Доктор откинулся на спинку стула и вздохнул. Неожиданно он спросил:
– Вы с Пелагией планируете пожениться? Полагаю, как ее отец, я имею право знать.
Капитана настолько захватила врасплох откровенность вопроса, что он совершенно не знал, что ответить. Все возможно только потому, что никто не выносит предмет на обсуждение; все вообще может получиться только при понимании, что это глубокая тайна, о которой всем известно. В испуге он взглянул на доктора – рот его беззвучно открывался, как у непредусмотрительной рыбы, которую ничего не подозревающая волна выбросила на песчаную отмель.
– Здесь вы жить не можете, – сказал доктор. Он указал на мандолину. – Раз вы хотите быть музыкантом, то уж, конечно, не здесь. Придется вернуться домой или уехать в Америку. Но не думаю, что Пелагия сможет жить в Италии. Она гречанка. Она погибнет, как цветок, лишенный света.
– Ага, – сказал капитан – более разумное замечание сразу не пришло ему в голову.
– Это правда, – сказал доктор. – Я знаю, что вы не думали об этом. Итальянцы всегда действуют не думая – в этом слава и гибель вашей цивилизации. Немец планирует за месяц вперед, чем будет испражняться на Пасху, британцы все планируют ретроспективно, так что всегда выглядит так, словно все произошло, как они и рассчитывали, французы все планируют, когда появляются, чтобы провести вечеринку, а испанцы… да бог их знает. Во всяком случае, Пелагия – гречанка, вот в чем, по-моему, дело. Так что может из этого что-нибудь получиться? Несмотря даже на очевидные непреодолимые трудности?

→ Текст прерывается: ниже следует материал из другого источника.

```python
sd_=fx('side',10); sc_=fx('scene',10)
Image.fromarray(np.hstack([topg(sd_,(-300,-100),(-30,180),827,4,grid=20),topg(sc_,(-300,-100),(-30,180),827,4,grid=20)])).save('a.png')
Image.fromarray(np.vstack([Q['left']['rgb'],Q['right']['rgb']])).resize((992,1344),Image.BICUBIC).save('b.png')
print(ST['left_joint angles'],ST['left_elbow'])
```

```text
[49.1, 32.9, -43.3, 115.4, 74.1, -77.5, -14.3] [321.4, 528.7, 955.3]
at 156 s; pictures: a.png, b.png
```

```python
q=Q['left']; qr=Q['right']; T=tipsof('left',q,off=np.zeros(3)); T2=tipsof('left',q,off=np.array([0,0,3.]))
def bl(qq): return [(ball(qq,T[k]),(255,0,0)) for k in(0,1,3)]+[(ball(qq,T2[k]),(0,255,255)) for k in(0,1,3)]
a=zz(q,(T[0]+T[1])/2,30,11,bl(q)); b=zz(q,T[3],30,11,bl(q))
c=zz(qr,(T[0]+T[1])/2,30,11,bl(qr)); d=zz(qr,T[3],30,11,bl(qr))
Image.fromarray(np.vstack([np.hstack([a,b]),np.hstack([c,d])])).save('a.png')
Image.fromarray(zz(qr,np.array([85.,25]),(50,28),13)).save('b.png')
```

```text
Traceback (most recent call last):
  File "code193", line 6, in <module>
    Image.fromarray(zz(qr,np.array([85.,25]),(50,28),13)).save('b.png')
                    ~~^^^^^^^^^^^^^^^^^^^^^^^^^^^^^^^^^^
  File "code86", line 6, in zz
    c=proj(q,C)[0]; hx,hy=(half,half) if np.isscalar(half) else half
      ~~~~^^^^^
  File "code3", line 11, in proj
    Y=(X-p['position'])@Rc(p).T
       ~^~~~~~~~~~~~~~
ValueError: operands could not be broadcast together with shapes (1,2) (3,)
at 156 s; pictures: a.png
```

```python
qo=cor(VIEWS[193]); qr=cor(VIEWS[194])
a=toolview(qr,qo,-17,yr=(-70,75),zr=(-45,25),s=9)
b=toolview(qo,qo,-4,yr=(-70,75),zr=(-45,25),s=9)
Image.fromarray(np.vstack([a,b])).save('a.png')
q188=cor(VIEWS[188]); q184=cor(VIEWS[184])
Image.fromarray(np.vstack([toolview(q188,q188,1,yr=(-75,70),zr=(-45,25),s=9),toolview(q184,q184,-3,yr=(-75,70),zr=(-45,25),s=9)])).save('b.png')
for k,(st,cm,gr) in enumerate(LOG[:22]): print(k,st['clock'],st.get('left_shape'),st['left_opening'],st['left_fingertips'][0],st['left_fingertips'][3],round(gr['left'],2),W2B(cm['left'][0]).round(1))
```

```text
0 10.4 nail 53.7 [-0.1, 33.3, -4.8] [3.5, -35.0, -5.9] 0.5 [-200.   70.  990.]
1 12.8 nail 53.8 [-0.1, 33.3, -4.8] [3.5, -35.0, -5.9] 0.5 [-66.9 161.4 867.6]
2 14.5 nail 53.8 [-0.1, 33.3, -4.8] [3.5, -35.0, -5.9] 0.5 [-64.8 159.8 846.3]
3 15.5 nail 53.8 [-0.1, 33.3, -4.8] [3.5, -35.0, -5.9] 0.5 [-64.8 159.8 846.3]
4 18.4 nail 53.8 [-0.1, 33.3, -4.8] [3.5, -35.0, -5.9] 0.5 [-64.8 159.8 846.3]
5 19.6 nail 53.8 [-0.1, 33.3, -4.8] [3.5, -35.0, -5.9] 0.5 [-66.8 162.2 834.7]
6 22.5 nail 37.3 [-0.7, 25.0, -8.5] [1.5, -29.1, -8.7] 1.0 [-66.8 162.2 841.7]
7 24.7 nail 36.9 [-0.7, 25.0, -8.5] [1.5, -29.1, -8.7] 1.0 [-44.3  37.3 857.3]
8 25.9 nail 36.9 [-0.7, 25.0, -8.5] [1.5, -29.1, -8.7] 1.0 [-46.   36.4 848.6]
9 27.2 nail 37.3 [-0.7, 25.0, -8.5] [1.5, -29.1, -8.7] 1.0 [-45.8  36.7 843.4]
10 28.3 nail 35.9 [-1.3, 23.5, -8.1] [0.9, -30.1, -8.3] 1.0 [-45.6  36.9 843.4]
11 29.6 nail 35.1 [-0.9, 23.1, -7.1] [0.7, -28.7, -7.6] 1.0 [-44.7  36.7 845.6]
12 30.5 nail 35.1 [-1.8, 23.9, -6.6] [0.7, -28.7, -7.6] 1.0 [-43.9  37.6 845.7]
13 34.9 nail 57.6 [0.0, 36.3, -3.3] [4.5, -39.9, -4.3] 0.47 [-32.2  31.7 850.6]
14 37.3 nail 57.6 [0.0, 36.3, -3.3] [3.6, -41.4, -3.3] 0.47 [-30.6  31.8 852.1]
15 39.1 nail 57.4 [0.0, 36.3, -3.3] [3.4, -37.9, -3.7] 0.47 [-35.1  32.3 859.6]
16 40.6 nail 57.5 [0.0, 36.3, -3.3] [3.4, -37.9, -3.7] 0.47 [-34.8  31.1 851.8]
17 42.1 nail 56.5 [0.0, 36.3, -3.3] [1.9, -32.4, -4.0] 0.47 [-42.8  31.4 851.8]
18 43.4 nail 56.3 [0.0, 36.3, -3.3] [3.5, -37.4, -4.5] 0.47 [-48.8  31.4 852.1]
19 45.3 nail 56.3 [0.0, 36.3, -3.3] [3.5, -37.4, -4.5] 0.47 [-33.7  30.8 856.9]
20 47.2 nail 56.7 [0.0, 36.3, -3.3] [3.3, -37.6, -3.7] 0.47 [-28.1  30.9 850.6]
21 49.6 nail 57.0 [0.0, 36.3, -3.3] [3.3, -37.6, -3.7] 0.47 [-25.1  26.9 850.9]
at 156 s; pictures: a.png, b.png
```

Капитан размотал запутавшуюся на колках струну и ответил:
– При всем моем уважении, дело не в этом. Это больше личное. Позвольте мне довериться вам, дотторе. Пелагия говорила мне, что мы с вами очень похожи. Я одержим моей музыкой, вы – вашей медициной. Мы оба – люди, которые поставили перед собой цель, и ни вы, ни я особенно не беспокоимся, что о нас подумают другие. Она смогла полюбить меня только потому, что до этого научилась любить другого человека, похожего на меня. И этот человек – вы. Так что быть греком или итальянцем – несущественно.